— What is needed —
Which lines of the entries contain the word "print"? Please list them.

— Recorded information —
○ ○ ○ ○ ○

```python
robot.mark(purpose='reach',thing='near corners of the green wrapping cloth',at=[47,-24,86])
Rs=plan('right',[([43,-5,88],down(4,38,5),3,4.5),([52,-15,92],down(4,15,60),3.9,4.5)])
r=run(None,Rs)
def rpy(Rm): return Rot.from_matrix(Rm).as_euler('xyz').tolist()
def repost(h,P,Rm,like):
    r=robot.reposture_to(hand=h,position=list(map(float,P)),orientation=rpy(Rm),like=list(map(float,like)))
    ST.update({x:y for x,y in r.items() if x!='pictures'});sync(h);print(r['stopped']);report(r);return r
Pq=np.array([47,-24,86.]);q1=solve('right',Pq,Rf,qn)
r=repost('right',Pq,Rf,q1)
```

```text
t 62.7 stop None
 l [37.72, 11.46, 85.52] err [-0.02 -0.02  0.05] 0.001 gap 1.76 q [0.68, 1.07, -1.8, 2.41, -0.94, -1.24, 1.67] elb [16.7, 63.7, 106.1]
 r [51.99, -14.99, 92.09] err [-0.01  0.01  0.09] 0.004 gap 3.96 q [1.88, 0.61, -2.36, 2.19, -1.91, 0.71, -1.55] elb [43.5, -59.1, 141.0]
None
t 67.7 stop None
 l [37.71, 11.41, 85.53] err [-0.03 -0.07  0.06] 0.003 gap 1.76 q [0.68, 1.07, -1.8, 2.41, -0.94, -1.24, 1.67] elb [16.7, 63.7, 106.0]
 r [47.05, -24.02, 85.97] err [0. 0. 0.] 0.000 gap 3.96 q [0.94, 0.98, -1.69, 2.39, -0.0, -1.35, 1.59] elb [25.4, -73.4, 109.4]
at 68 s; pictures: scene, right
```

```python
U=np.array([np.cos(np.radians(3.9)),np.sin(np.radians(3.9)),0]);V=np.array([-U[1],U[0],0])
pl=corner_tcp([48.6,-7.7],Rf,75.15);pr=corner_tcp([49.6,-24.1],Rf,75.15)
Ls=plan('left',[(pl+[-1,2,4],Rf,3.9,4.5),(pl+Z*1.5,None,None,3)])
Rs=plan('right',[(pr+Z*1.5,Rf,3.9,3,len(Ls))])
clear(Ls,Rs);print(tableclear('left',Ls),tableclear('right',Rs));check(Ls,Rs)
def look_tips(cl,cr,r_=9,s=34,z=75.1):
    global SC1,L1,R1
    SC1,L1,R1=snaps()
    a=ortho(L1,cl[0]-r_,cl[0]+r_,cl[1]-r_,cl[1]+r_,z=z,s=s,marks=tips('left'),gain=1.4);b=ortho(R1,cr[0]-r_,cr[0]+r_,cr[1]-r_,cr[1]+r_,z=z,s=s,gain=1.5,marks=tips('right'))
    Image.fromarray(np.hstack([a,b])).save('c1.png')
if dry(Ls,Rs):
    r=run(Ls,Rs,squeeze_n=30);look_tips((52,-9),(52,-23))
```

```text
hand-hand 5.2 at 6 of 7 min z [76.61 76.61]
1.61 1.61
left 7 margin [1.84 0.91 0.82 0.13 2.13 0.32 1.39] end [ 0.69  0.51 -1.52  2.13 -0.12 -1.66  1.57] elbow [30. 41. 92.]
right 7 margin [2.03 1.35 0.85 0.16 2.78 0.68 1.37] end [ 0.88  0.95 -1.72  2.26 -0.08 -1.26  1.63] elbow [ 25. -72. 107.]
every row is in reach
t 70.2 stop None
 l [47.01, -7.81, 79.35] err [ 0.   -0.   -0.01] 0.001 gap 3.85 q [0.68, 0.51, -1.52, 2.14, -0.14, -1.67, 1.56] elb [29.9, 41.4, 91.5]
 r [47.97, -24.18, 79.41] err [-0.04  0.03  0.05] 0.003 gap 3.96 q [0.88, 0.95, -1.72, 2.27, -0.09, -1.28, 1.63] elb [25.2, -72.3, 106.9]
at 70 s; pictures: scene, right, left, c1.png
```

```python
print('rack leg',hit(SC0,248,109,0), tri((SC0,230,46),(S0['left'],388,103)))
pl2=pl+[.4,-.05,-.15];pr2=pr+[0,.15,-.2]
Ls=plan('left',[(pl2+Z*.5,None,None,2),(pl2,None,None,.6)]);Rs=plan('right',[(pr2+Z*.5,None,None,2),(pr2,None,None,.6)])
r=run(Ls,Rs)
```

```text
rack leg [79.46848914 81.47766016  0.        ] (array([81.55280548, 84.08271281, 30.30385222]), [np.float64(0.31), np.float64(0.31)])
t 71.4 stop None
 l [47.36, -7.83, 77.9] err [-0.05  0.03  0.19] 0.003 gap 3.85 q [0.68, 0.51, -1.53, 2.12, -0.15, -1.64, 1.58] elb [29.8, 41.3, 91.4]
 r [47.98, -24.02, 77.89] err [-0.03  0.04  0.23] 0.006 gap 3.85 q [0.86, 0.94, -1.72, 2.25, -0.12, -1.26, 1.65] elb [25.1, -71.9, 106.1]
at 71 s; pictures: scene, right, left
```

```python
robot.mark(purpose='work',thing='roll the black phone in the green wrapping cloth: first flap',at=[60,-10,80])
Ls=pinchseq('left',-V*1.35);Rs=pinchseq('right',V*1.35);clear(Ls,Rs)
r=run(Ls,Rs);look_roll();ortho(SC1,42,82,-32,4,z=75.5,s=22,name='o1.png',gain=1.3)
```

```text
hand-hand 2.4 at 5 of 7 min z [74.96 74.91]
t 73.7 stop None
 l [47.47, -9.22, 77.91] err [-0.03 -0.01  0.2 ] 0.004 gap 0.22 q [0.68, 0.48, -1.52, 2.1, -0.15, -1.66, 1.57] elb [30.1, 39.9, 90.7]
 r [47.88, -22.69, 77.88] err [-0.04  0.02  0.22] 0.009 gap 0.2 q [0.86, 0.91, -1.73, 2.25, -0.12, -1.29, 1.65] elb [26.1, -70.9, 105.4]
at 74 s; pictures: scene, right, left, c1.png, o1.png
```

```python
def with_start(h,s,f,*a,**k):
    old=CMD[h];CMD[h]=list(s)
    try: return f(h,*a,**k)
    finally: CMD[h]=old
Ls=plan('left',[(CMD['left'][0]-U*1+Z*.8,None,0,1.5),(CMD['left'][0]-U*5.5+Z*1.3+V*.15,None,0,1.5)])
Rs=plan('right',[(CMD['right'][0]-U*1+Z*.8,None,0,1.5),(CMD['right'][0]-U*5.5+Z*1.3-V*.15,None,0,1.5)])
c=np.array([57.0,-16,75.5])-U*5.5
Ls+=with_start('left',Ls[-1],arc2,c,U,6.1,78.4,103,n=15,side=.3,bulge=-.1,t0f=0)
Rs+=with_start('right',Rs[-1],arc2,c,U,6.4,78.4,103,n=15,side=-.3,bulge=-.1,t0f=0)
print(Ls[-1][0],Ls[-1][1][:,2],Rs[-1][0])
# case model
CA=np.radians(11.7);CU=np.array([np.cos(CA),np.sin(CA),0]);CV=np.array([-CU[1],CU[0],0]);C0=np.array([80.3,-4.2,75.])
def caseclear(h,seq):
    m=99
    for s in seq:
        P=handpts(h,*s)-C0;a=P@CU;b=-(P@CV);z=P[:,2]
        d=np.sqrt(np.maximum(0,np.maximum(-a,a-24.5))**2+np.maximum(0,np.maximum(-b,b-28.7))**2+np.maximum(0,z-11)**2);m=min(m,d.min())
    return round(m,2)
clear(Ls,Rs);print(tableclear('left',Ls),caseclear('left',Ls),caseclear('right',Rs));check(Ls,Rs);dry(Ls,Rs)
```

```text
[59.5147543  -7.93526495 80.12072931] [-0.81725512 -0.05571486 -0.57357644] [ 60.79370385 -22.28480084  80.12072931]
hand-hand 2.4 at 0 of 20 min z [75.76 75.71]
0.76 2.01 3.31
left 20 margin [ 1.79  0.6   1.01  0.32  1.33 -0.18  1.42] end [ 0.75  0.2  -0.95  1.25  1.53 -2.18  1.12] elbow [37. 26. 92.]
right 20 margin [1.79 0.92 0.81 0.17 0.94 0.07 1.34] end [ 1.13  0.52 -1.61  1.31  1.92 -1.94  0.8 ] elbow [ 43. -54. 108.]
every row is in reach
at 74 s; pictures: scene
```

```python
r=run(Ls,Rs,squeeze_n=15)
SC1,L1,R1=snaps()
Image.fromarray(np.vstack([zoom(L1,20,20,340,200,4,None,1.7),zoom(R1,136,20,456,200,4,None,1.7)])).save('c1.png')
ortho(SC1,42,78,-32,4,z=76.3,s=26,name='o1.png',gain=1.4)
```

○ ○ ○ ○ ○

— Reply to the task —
    ST.update({x:y for x,y in r.items() if x!='pictures'});sync(h);print(r['stopped']);report(r);return r
clear(Ls,Rs);print(tableclear('left',Ls),tableclear('right',Rs));check(Ls,Rs)
print('rack leg',hit(SC0,248,109,0), tri((SC0,230,46),(S0['left'],388,103)))
print(Ls[-1][0],Ls[-1][1][:,2],Rs[-1][0])
clear(Ls,Rs);print(tableclear('left',Ls),caseclear('left',Ls),caseclear('right',Rs));check(Ls,Rs);dry(Ls,Rs)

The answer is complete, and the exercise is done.